Berdasarkan pantauan Smart FM di beberapa titik, terdapat sejumlah kawasan yang letaknya terbilang rendah jika dibandingkan dengan wilayah lain tergenang oleh aliran sungai.
Contohnya di kawasan Jalan Simpang Anem, Zafri Zam-Zam, Kecamatan Banjarmasin Barat, badan jalan di kawasan tersebut hampir setiap malam dalam beberapa hari ini selalu terendam.
Baca Juga: Memasuki Puncak La Nina Bulan Depan, Begini Pesan BPBD Banjarmasin
Alhasil, aktivitas warga yang sering melalui kawasan tersebut pun terganggu. Bahkan, baru-baru ini ada rumah yang roboh akibat hantaman ombak dari air Sungai Martapura yang pasang.
Menanggapi kondisi itu, Kepala Bidang (Kabid) Sungai Dinas Pekerjaan Umum dan Penataan Ruang (PUPR) Kota Banjarmasin, Hizbul Wathony mengatakan, bahwa kondisi tersebut diprediksi akan terjadi hingga tanggal 11 Desember mendatang.
"Dari data yang kami dapat, pasang tinggi seperti ini akan terjadi lagi pada 16 sampai dengan 22 Desember 2020," ucapnya pada Smart FM melalui sambungan telepon.
Ia menjelaskan, fenomena tersebut kemungkinan bisa saja dikarenakan akibat badai La Nina yang sedang melanda beberapa wilayah di Indonesia, termasuk Kota Banjarmasin.
Ia melanjutkan, permukaan air laut setiap tahunnya akan naik atau lebih tinggi dari pada permukaan tanah, lantaran pengaruh dari pemanasan global.

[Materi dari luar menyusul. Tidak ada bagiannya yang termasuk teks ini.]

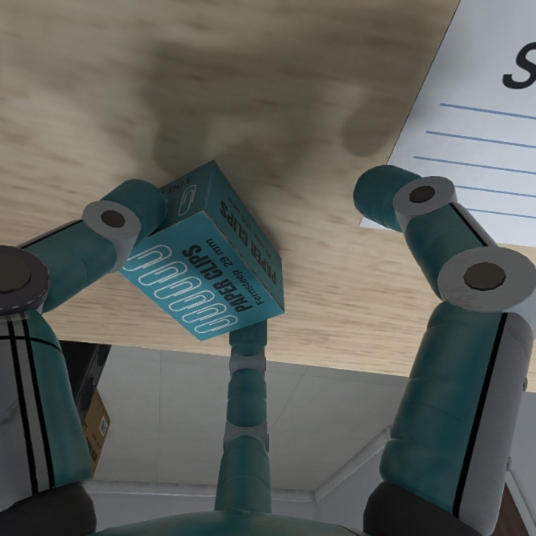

"Otomatis permukaan air sungai yang ada di kawasan Kota Banjarmasin pun juga ikut naik," ungkapnya.
Ketika ditanya terkait peristiwa ambruknya rumah akibat pengaruh gelombang air pasang sungai di Jl. Antasan Raden beberapa waktu lalu, Thony pun tidak memungkiri bahwa permukiman yang berada di daerah bantaran sungai merupakan salah satu kawasan atau daerah rawan terhadap bencana.

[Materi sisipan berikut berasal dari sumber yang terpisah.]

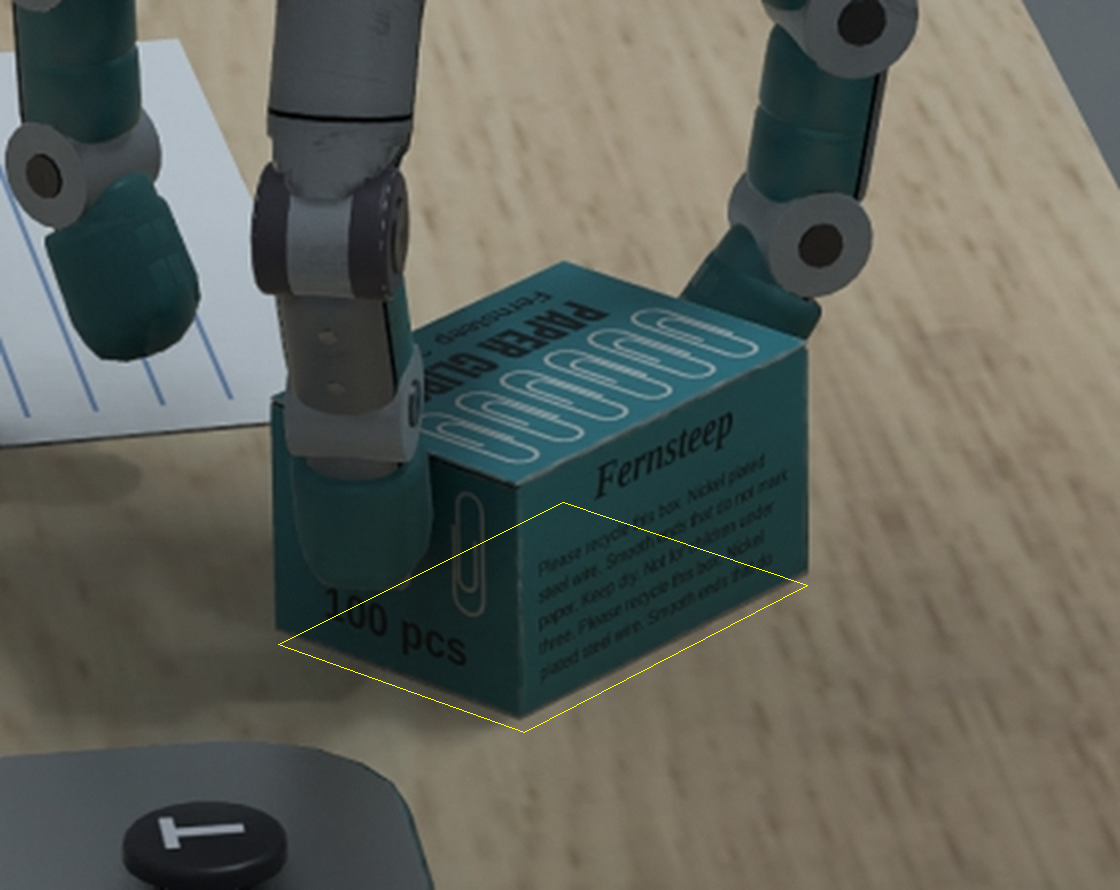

"Seperti banjir dan rawan akan terjadi longsornya tebing sungai," sambungnya.
Ia membeberkan, hal tersebut terjadi dikarenakan palung sungai selalu mencari kestabilan atau keseimbangan yang dinamis. Sehingga bergerak terus karena aliran air.
Bahkan, kemungkinan proses degradasi dan agradasi di palung sungai menyebabkan ketidakstabilan pada daerah tepian sungai.
"Karenanya, memang perlu dibangun kesadaran di masyarakat untuk lebih mengenal daerah rawan bencana khususnya di tepian sungai," ujarnya.
Hal ini sesuai dengan amanah dalam Undang-Undang dan peraturan yang terkait persungaian dan yang terbaru. Seperti Peraturan Pemerintah Nomor 2 Tahun 2018 tentang SPM bidang permukiman.
"Di sana menyatakan bahwa tempat tinggal di bantaran sungai merupakan daerah atau kawasan yang rawan bencana," tukasnya.
Oleh karena itu, Ia menegaskan, jika dipahami PP Nomor 2 Tahun 2018 tersebut secara tegas memberikan peringatan terhadap masyarakat untuk menghindari daerah yang disebut dengan kawasan rawan bencana.
"Permukiman di bantaran sungai harusnya secara bertahap perlu ditertibkan dan dikembalikan fungsinya sebagai bagian dari sungai itu sendiri," tutupnya.